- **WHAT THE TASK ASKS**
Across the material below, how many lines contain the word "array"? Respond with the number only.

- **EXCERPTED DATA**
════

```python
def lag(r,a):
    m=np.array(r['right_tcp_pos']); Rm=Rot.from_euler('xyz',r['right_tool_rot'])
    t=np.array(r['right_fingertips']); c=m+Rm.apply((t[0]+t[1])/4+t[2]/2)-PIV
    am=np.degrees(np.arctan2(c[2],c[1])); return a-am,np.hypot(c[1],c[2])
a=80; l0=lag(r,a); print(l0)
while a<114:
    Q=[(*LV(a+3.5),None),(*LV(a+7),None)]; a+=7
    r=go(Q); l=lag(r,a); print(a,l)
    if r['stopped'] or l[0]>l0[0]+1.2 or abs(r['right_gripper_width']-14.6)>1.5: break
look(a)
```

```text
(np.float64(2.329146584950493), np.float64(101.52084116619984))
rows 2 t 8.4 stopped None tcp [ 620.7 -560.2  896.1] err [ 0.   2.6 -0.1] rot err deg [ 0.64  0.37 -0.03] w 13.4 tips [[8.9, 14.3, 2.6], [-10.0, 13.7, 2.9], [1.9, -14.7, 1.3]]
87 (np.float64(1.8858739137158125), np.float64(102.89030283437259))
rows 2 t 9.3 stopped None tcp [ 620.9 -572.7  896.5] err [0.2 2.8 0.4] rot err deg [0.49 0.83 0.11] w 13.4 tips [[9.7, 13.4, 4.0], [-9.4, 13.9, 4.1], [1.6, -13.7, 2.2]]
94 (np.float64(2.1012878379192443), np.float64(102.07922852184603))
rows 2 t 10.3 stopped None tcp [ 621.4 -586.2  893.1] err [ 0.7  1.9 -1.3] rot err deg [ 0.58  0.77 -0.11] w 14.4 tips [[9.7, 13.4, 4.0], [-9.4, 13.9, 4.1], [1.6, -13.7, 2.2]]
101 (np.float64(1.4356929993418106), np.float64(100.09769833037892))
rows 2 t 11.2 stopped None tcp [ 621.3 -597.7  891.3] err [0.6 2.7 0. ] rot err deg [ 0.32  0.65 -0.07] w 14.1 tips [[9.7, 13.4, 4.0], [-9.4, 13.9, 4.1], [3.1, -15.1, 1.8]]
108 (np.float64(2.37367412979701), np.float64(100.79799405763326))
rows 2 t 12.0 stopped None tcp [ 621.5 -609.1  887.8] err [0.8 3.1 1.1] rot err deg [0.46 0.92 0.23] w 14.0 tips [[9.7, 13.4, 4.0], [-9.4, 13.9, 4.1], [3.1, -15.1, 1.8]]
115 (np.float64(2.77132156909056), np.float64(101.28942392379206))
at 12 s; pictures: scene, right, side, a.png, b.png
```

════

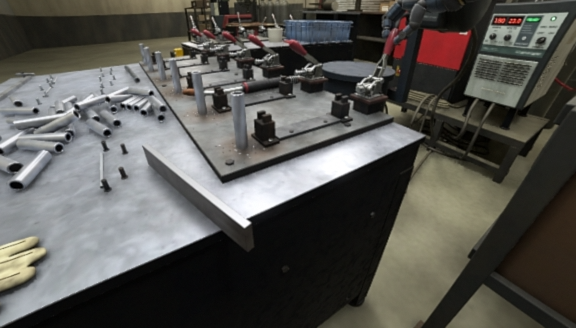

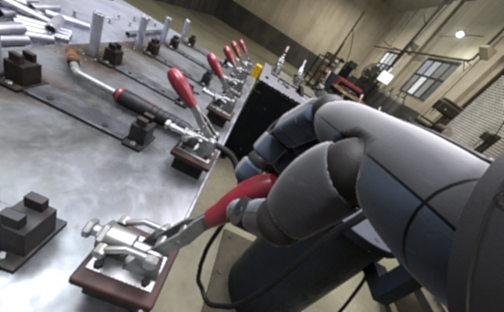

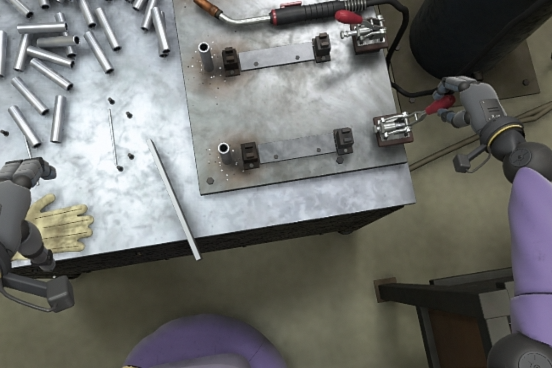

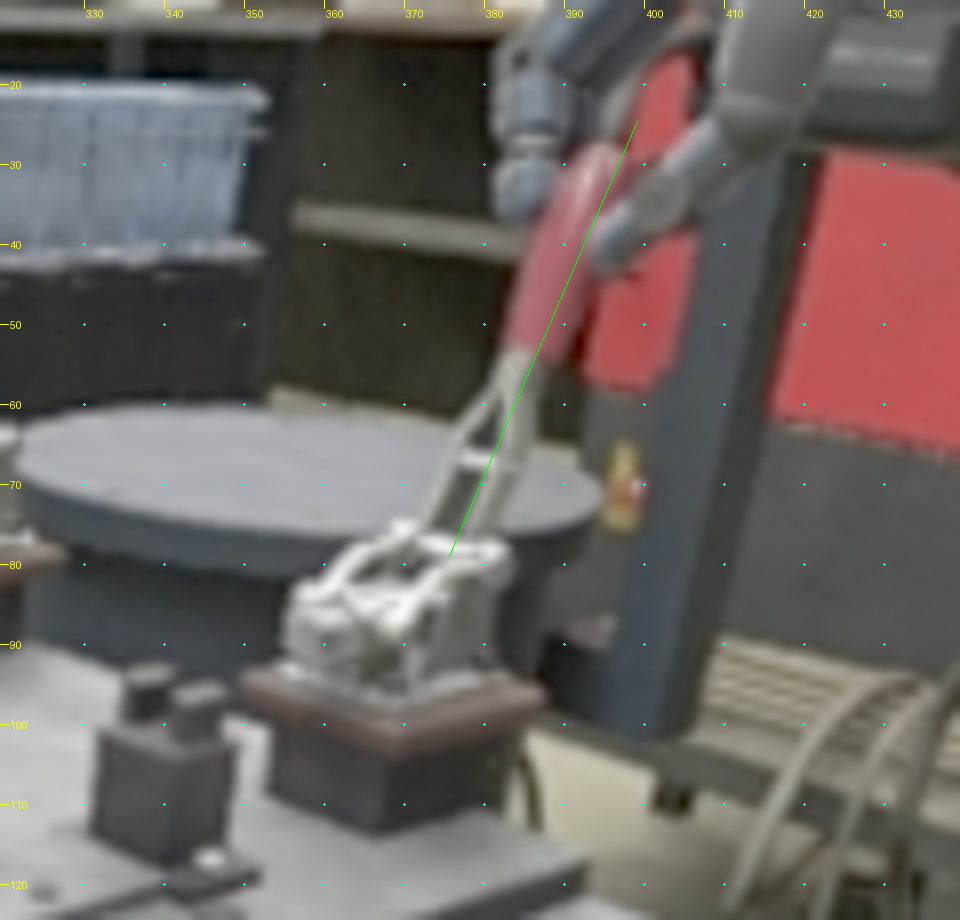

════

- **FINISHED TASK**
2